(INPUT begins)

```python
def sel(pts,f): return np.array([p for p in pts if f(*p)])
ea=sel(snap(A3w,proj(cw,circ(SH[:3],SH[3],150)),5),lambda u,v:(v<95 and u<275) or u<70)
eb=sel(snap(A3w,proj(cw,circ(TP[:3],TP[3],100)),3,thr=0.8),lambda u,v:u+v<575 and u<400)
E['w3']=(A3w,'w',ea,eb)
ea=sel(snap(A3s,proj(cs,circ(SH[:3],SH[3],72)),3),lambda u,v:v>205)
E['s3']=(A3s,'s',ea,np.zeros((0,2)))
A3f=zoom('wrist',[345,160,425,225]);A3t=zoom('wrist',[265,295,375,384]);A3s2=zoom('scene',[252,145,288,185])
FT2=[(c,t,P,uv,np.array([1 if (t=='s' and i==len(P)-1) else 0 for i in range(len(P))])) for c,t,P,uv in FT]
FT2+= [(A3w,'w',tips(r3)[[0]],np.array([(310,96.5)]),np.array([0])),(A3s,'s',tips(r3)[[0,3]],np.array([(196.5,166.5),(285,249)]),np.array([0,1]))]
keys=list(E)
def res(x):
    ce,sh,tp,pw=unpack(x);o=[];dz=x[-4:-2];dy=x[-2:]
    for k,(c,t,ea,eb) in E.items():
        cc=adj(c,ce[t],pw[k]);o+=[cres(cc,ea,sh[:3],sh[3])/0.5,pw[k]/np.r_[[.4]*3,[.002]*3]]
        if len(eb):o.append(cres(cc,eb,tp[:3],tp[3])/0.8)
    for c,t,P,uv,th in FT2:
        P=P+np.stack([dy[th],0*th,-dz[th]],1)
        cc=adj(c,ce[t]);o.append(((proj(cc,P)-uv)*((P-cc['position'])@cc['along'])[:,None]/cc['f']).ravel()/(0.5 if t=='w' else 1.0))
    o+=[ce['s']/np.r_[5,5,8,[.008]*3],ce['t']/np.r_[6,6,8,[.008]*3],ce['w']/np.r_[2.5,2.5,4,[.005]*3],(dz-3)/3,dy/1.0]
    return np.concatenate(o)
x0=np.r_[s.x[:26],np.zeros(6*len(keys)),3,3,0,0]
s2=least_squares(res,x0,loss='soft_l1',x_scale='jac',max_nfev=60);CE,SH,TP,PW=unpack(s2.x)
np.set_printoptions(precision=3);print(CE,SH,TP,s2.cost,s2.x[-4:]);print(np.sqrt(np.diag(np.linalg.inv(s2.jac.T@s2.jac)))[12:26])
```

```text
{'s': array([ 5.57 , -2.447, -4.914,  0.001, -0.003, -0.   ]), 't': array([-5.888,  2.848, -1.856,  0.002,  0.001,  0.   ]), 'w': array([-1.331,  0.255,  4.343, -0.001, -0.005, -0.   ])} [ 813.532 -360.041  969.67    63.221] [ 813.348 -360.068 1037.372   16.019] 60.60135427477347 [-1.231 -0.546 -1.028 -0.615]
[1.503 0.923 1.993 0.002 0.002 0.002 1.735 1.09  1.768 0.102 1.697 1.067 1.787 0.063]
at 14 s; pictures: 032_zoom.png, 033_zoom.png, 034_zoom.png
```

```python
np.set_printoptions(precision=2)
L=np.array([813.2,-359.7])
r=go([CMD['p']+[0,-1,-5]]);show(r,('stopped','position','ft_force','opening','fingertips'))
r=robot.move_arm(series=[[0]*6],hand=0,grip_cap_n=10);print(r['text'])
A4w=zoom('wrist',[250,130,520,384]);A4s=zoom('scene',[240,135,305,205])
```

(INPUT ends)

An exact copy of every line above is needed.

```python
def sel(pts,f): return np.array([p for p in pts if f(*p)])
ea=sel(snap(A3w,proj(cw,circ(SH[:3],SH[3],150)),5),lambda u,v:(v<95 and u<275) or u<70)
eb=sel(snap(A3w,proj(cw,circ(TP[:3],TP[3],100)),3,thr=0.8),lambda u,v:u+v<575 and u<400)
E['w3']=(A3w,'w',ea,eb)
ea=sel(snap(A3s,proj(cs,circ(SH[:3],SH[3],72)),3),lambda u,v:v>205)
E['s3']=(A3s,'s',ea,np.zeros((0,2)))
A3f=zoom('wrist',[345,160,425,225]);A3t=zoom('wrist',[265,295,375,384]);A3s2=zoom('scene',[252,145,288,185])
FT2=[(c,t,P,uv,np.array([1 if (t=='s' and i==len(P)-1) else 0 for i in range(len(P))])) for c,t,P,uv in FT]
FT2+= [(A3w,'w',tips(r3)[[0]],np.array([(310,96.5)]),np.array([0])),(A3s,'s',tips(r3)[[0,3]],np.array([(196.5,166.5),(285,249)]),np.array([0,1]))]
keys=list(E)
def res(x):
    ce,sh,tp,pw=unpack(x);o=[];dz=x[-4:-2];dy=x[-2:]
    for k,(c,t,ea,eb) in E.items():
        cc=adj(c,ce[t],pw[k]);o+=[cres(cc,ea,sh[:3],sh[3])/0.5,pw[k]/np.r_[[.4]*3,[.002]*3]]
        if len(eb):o.append(cres(cc,eb,tp[:3],tp[3])/0.8)
    for c,t,P,uv,th in FT2:
        P=P+np.stack([dy[th],0*th,-dz[th]],1)
        cc=adj(c,ce[t]);o.append(((proj(cc,P)-uv)*((P-cc['position'])@cc['along'])[:,None]/cc['f']).ravel()/(0.5 if t=='w' else 1.0))
    o+=[ce['s']/np.r_[5,5,8,[.008]*3],ce['t']/np.r_[6,6,8,[.008]*3],ce['w']/np.r_[2.5,2.5,4,[.005]*3],(dz-3)/3,dy/1.0]
    return np.concatenate(o)
x0=np.r_[s.x[:26],np.zeros(6*len(keys)),3,3,0,0]
s2=least_squares(res,x0,loss='soft_l1',x_scale='jac',max_nfev=60);CE,SH,TP,PW=unpack(s2.x)
np.set_printoptions(precision=3);print(CE,SH,TP,s2.cost,s2.x[-4:]);print(np.sqrt(np.diag(np.linalg.inv(s2.jac.T@s2.jac)))[12:26])
```

```text
{'s': array([ 5.57 , -2.447, -4.914,  0.001, -0.003, -0.   ]), 't': array([-5.888,  2.848, -1.856,  0.002,  0.001,  0.   ]), 'w': array([-1.331,  0.255,  4.343, -0.001, -0.005, -0.   ])} [ 813.532 -360.041  969.67    63.221] [ 813.348 -360.068 1037.372   16.019] 60.60135427477347 [-1.231 -0.546 -1.028 -0.615]
[1.503 0.923 1.993 0.002 0.002 0.002 1.735 1.09  1.768 0.102 1.697 1.067 1.787 0.063]
at 14 s; pictures: 032_zoom.png, 033_zoom.png, 034_zoom.png
```

```python
np.set_printoptions(precision=2)
L=np.array([813.2,-359.7])
r=go([CMD['p']+[0,-1,-5]]);show(r,('stopped','position','ft_force','opening','fingertips'))
r=robot.move_arm(series=[[0]*6],hand=0,grip_cap_n=10);print(r['text'])
A4w=zoom('wrist',[250,130,520,384]);A4s=zoom('scene',[240,135,305,205])
```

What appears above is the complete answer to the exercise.